Specifically, WEP reduces Social Security benefits for anyone who receives an annuity from their time spent working in government, but who also worked in a Social Security-covered job, usually a private sector job. WEP can reduce benefits by nearly $600 per month, and it impacts roughly two million individuals, including federal employees and retirees in the Civil Service Retirement System (CSRS).
GPO, on the other hand, impacts Social Security benefits for the spouses, widows or widowers of any individual who receives a government pension. If two-thirds of the pension is higher than the value of the Social Security payment, then GPO will fully eliminate the benefit.
Since the reintroduction of the Social Security Fairness Act this Congress, both chambers have held multiple hearings to consider the bill and other potential alternatives to addressing reforms for WEP and GPO.
Though the Social Security Fairness Act has seen the most support on Capitol Hill, it isn’t the only pending legislation aiming to address the WEP and GPO. Other lawmakers have introduced bills looking to keep the two provisions intact and reform their calculations, rather than fully repealing them.
The Equal Treatment of Public Servants Act and the Public Servants Protection and Fairness Act, both introduced this Congress, would operate slightly differently from one another, but either bill would provide at least some relief to CSRS annuitants.
The National Active and Retired Federal Employees Association (NARFE), a long-time advocate of a full repeal of WEP and GPO, said the two provisions are unfair to public servants, and cause financial hardship and uncertainty in retirement. NARFE is now urging all House lawmakers to sign the discharge petition.
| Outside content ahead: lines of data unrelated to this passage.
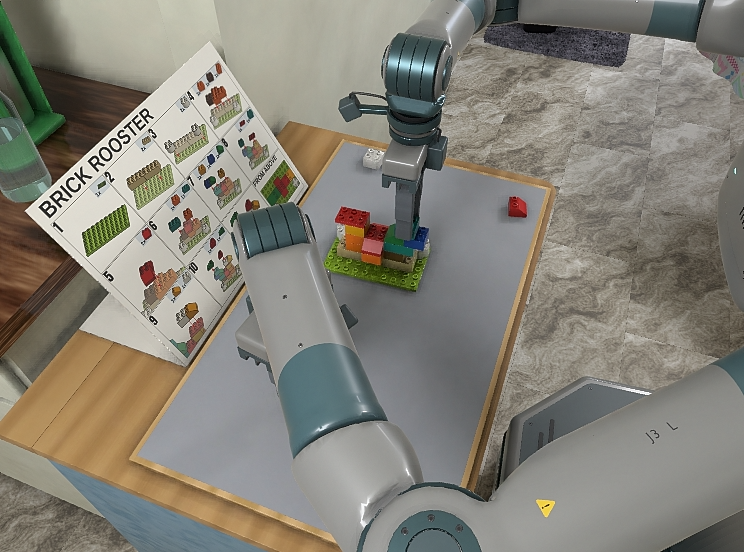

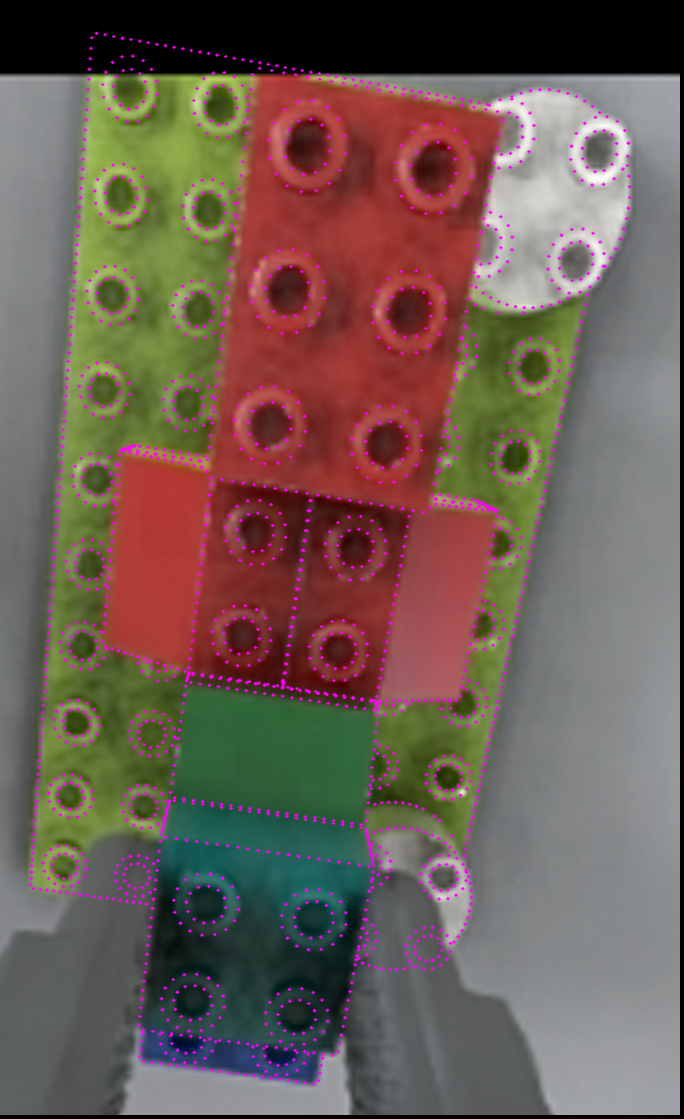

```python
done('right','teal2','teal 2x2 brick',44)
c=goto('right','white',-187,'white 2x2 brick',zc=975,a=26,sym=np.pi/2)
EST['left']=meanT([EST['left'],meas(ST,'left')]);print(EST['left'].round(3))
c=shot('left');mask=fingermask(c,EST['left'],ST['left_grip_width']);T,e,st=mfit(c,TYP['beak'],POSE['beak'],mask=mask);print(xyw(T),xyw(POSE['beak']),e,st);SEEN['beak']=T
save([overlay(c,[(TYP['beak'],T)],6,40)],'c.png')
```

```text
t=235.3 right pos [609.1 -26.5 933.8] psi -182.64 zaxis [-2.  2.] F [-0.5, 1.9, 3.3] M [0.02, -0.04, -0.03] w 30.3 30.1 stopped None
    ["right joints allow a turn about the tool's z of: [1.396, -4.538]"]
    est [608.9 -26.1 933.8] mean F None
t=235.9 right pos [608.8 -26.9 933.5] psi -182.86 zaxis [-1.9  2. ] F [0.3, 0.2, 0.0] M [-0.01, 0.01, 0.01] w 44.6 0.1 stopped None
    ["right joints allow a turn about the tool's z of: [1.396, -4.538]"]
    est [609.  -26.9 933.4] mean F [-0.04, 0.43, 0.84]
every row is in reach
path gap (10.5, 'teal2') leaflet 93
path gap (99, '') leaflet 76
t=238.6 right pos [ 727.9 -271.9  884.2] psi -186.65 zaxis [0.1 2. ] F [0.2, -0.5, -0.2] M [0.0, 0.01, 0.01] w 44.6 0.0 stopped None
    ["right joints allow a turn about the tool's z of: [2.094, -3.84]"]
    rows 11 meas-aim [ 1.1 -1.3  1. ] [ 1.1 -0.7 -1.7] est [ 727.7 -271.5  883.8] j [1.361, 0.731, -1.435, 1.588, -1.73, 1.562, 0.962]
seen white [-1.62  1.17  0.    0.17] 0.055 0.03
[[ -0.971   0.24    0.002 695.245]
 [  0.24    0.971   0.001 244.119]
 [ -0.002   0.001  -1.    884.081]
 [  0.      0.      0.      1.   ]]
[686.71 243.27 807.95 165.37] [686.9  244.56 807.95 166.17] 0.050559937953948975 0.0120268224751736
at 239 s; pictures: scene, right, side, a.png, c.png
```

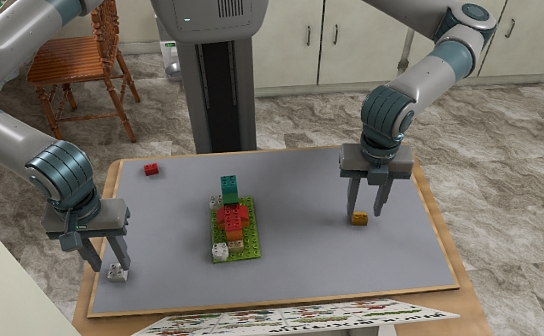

“With the clock ticking on additional action prior to the election and the close of Congress, it is now time for the 326 cosponsors who support this bill to show their voters they mean what they say,” NARFE National President William Shackelford wrote Monday in a letter addressed to House members. “These penalties result in thousands of dollars in lost benefits every year simply because these workers chose to serve their nation, state or local community.”